Continuing his career in the Senate, Muskie served as Chairman of the U.S. Senate Committee on the Budget through the Ninety-third to the Ninety-sixth Congresses in 1973-1980.
In 1970, the Maine senator was chosen to articulate the Democratic party's message to congressional voters before the midterm elections. Muskie's broadcast was seen as thoughtful and definitive in comparison to the message of President Nixon, who appearing in black and white, seemed harsh and paranoid over unrest in the nation over Vietnam and the economy. Considering the obvious parallels drawn between the two men, Muskie's national stature was raised as a major candidate for the Democratic Presidential Nomination in 1972.
Before the 1972 election, Muskie was viewed as the frontrunner, a moderate establishment candidate, for the Democratic Presidential nomination. The nation was at war in Vietnam and the Democratic Party set battle against President Nixon's conduct of the war.
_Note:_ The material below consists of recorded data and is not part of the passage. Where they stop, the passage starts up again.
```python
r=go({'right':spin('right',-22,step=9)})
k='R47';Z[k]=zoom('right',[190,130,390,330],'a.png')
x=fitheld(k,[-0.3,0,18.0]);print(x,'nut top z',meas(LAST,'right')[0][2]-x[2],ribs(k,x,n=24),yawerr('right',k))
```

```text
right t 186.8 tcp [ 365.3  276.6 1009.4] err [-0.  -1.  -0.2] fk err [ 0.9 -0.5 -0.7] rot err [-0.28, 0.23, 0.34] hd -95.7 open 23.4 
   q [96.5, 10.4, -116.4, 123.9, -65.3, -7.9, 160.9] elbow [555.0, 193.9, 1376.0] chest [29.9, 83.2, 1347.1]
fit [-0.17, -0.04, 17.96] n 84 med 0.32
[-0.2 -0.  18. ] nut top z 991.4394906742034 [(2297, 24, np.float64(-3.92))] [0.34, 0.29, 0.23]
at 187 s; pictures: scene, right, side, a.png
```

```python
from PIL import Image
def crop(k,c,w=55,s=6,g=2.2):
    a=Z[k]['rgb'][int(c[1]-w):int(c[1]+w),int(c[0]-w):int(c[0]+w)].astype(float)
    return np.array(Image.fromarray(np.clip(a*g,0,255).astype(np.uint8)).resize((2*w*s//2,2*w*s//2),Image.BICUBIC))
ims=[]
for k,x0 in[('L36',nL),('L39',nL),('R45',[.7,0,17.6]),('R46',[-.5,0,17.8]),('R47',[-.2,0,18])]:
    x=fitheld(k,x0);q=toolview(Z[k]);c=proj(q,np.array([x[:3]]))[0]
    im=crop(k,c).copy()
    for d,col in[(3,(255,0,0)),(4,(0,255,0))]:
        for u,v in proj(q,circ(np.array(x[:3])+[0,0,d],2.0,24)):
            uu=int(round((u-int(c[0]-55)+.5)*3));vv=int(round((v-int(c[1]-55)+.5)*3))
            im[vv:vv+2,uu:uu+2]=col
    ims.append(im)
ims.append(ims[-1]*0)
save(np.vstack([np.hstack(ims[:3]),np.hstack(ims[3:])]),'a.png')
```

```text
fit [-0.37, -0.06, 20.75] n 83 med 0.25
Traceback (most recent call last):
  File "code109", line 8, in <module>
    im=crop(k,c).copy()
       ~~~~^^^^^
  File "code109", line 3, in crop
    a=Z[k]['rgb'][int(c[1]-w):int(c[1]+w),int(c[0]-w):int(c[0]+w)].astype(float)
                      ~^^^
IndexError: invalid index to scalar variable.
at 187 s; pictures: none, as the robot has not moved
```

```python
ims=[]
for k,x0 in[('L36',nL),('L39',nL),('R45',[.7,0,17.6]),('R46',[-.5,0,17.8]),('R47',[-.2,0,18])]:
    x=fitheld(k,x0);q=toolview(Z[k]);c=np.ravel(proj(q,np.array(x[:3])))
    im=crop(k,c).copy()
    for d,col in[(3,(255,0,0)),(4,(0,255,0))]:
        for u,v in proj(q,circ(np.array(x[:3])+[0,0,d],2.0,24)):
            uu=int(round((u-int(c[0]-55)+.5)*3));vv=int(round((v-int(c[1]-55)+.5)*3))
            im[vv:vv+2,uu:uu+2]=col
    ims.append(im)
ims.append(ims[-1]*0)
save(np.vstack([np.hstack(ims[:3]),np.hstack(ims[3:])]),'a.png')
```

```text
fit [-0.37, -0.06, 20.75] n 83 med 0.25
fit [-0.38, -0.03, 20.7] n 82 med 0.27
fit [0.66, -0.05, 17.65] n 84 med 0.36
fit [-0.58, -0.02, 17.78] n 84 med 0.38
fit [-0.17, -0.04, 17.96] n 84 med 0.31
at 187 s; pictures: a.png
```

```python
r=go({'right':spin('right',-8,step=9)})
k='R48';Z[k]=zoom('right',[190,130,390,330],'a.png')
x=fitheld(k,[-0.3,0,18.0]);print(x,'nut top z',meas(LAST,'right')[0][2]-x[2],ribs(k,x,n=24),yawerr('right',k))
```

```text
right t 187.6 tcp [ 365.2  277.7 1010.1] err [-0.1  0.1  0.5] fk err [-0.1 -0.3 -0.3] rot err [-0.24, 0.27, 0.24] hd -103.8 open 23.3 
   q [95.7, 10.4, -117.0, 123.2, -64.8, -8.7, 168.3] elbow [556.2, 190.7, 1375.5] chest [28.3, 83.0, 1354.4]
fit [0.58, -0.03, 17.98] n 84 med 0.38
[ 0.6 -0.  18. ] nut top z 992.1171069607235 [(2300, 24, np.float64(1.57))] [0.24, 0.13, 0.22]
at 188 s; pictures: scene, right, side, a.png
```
But the grassroots Iowa caucuses made the early runnings more liberal and anti-war than Muskie's perceived positions. Though the senator had built up the Democratic party in his home state of Maine, Muskie had never participated in a primary election campaign. Some observers faulted Muskie's political inexperience as one of the factors that led to the foundering of his campaign. A letter was published written by ABC news anchor Howard K. Smith to the candidate indicating the anchor's full support for his campaign. This was during a contentious period when the Nixon Administration claimed that the press was biased in its news coverage. Muskie lost momentum, and after winning the New Hampshire primary by only a small margin, saw his lead fall to South Dakota Senator George McGovern.
The collapse of Muskie's momentum early in the 1972 campaign is also attributed to his response to personal attacks. First, just prior to the New Hampshire primary, the so-called Canuck Letter was published in conservative New Hampshire newspaper, the Manchester Union-Leader. The letter to the editor claimed that Muskie had made disparaging remarks about French-Canadians – a remark likely to injure Muskie's support among the French-Canadian population in northern New England. Subsequently, the paper published an attack on the character of Muskie's wife Jane, reporting that she drank and used off-color language during the campaign. Muskie made an emotional defense of his wife in a speech outside the newspaper's offices during a snowstorm. Though Muskie later stated that what had appeared to the press as tears were actually melted snowflakes, the press reports that Muskie broke down and cried were to shatter the candidate's image as calm and reasoned.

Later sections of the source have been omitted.